A new approach is proposed to assess the possible impacts of the global climate change on tropical cyclone (TC) tracks in the western North Pacific (WNP) basin. The idea is based on the premise that the future change of TC track characteristics is primarily determined by changes in large-scale environmental steering flows. It is demonstrated that the main characteristics of the current climatology of TC tracks can be derived from the climatological mean velocity field of TC motion by using a trajectory model. The climatological mean velocity of TC motion, which is composed of the large-scale steering and beta drift, is determined on each grid of the basin. The mean beta drift is estimated from the best track data, and the mean large-scale steering flow is computed from the NCEP/NCAR reanalysis for the current climate state.
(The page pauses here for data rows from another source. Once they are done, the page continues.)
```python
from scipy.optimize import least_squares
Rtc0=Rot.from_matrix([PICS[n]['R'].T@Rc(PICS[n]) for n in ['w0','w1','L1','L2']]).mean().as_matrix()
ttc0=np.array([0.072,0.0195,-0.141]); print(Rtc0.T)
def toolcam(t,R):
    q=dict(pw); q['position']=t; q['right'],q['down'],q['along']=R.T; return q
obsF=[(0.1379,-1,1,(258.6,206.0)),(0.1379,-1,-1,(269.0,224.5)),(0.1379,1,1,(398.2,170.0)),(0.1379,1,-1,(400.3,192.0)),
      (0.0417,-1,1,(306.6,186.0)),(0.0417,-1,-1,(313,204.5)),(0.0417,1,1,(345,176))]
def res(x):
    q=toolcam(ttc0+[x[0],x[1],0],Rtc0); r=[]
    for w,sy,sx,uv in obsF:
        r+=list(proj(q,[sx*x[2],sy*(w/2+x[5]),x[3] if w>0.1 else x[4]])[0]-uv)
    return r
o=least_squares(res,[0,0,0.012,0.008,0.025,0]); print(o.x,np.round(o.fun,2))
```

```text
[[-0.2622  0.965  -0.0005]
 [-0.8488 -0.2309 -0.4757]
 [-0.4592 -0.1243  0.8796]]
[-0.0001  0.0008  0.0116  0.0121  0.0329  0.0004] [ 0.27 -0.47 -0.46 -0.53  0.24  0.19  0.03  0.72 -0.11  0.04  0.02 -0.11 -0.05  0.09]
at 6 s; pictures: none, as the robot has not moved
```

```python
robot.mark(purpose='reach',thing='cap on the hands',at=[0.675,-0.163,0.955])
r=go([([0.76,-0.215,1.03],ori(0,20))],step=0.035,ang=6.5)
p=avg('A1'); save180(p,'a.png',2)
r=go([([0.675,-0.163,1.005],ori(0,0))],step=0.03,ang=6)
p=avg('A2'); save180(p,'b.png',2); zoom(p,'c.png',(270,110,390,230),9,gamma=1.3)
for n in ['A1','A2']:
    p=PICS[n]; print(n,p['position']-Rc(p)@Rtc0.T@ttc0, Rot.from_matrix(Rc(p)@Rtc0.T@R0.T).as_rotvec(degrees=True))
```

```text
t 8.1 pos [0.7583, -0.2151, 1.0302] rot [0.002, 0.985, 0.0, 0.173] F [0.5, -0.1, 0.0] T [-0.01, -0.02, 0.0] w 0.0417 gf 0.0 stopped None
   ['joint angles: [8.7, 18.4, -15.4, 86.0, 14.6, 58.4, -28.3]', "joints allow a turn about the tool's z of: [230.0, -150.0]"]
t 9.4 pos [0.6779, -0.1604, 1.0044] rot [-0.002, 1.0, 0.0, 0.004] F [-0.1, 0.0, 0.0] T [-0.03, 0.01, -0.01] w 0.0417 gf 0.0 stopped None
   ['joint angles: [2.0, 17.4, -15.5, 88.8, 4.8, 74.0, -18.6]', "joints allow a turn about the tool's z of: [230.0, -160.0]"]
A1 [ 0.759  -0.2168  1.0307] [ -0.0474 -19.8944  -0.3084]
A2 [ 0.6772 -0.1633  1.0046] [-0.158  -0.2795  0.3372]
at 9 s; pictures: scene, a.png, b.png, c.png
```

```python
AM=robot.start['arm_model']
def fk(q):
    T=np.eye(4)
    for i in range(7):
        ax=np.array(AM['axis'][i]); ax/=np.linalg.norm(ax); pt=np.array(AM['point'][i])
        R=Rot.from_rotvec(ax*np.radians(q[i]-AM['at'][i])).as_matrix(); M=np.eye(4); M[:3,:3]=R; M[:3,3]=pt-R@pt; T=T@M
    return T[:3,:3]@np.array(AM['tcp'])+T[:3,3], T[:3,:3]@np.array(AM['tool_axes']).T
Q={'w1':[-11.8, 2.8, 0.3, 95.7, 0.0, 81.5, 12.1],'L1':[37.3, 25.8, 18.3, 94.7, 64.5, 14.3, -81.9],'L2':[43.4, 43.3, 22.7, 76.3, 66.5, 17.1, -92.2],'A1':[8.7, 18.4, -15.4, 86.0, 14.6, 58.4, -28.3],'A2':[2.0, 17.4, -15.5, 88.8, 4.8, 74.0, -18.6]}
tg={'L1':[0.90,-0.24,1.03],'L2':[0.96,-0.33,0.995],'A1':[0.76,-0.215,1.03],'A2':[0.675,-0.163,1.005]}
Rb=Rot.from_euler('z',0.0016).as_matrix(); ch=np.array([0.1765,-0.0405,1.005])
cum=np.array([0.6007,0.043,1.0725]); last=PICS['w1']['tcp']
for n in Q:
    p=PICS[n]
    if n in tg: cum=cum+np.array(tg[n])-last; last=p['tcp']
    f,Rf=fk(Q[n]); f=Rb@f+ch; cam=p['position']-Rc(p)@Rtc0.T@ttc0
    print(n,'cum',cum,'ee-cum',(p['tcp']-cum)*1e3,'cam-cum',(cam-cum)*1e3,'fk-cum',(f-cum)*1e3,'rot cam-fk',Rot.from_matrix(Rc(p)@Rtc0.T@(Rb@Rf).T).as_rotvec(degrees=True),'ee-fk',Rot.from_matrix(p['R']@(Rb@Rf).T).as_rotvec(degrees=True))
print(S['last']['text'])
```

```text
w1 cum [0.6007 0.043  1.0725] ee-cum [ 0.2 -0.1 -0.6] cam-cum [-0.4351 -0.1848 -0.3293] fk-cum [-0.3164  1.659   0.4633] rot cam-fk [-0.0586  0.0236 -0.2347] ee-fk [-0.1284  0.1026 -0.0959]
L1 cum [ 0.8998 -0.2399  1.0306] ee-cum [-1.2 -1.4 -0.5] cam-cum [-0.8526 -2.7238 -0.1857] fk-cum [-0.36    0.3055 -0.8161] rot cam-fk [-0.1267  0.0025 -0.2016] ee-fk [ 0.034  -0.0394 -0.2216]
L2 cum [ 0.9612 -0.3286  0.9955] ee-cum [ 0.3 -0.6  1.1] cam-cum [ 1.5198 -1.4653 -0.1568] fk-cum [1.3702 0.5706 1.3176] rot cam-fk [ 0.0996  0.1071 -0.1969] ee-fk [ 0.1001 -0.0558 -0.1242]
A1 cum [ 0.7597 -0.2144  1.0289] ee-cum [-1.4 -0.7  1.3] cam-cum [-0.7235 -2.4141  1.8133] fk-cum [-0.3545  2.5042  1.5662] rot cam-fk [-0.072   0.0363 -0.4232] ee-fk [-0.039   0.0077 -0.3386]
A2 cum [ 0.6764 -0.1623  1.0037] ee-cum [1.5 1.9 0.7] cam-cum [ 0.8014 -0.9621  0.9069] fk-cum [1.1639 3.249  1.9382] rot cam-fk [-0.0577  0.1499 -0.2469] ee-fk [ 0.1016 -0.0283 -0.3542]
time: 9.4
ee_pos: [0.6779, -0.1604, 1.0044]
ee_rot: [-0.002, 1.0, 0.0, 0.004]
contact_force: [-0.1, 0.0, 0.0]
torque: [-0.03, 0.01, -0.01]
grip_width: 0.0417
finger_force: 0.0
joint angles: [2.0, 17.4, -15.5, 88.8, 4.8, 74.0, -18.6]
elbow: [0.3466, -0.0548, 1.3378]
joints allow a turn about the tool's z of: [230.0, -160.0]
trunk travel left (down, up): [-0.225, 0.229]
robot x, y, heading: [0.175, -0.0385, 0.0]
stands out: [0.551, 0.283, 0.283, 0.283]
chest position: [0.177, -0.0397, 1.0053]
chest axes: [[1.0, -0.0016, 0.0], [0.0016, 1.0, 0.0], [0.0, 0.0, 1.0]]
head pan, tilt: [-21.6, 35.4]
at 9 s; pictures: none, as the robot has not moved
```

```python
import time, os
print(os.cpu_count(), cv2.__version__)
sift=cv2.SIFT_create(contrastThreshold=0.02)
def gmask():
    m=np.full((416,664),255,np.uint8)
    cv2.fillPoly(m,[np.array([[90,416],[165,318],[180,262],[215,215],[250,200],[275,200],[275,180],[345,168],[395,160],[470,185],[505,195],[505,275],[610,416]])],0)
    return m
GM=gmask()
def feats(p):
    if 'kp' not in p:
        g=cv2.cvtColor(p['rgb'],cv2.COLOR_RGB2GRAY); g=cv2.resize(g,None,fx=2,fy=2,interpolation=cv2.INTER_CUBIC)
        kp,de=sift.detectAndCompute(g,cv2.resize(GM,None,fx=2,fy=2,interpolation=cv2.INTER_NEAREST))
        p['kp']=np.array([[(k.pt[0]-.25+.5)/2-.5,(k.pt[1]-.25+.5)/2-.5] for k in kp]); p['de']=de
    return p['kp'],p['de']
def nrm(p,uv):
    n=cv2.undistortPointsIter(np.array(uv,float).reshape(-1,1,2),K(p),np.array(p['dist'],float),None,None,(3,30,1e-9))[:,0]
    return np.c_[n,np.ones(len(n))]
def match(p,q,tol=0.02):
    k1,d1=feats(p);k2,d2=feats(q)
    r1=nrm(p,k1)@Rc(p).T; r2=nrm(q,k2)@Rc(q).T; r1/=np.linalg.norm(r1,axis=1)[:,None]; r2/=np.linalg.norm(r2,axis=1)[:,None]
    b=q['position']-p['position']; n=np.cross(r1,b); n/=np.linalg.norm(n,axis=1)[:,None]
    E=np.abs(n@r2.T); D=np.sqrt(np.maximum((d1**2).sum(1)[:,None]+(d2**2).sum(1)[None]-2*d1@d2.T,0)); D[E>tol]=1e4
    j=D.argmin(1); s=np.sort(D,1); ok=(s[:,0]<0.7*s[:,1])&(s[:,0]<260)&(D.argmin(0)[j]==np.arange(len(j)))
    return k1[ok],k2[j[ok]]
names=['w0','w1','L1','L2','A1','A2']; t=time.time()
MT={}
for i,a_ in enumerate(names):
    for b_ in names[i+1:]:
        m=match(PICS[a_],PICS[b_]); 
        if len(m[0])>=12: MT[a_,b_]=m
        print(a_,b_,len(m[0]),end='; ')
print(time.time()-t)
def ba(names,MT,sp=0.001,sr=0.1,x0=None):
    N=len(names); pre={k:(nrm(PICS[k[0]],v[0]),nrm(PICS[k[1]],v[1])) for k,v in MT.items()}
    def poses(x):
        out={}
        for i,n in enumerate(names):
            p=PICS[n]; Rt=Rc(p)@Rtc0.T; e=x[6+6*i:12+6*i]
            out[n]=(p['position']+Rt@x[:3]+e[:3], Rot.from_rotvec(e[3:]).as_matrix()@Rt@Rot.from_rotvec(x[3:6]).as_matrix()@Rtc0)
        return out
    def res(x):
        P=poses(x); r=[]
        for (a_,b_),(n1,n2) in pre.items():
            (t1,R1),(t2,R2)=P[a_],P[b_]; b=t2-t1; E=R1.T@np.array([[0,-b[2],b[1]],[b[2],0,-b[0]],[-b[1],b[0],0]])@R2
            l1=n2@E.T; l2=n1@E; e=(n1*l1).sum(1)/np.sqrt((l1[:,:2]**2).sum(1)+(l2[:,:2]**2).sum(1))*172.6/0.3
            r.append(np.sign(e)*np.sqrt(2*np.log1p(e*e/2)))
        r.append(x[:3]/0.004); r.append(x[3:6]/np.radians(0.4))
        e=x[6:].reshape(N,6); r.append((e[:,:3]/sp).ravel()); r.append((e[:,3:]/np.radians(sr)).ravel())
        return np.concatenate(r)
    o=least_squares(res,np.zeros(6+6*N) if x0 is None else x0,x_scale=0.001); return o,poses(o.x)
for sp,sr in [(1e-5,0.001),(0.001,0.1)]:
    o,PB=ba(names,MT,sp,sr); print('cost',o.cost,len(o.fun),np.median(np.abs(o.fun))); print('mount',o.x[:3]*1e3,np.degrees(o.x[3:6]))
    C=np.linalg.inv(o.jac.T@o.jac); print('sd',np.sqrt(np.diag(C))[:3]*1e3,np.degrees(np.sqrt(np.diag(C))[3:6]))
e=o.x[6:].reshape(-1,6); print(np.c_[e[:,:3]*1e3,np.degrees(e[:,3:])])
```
The derived mean beta drift agrees well with the results of previous observational and numerical studies in terms of its direction and magnitude. The outputs of experiments A2 and B2 of the Geophysical Fluid Dynamics Laboratory (GFDL) R30 climate model suggest that the subtropical high will be persistently weak over the western part of the WNP or shift eastward during July-September in response to the future climate change. By assuming that the mean beta drift in the future climate state is unchanged, the change in the general circulation by 2059 will decrease the TC activities in the WNP, but favor a northward shift of typical TC tracks. As a result, the storm activities in the South China Sea will decrease by about 12%, while the Japan region will experience an increase of TCs by 12-15%. During the period of 2000-2029, the tropical storms that affect the China region will increase by 5-6%, but return to the current level during 2030-2059. It is also suggested that, during the period of 2030-2059 tropical storms will more frequently affect Japan and the middle latitude region of China given that the formation locations remain the same as in the current climate state.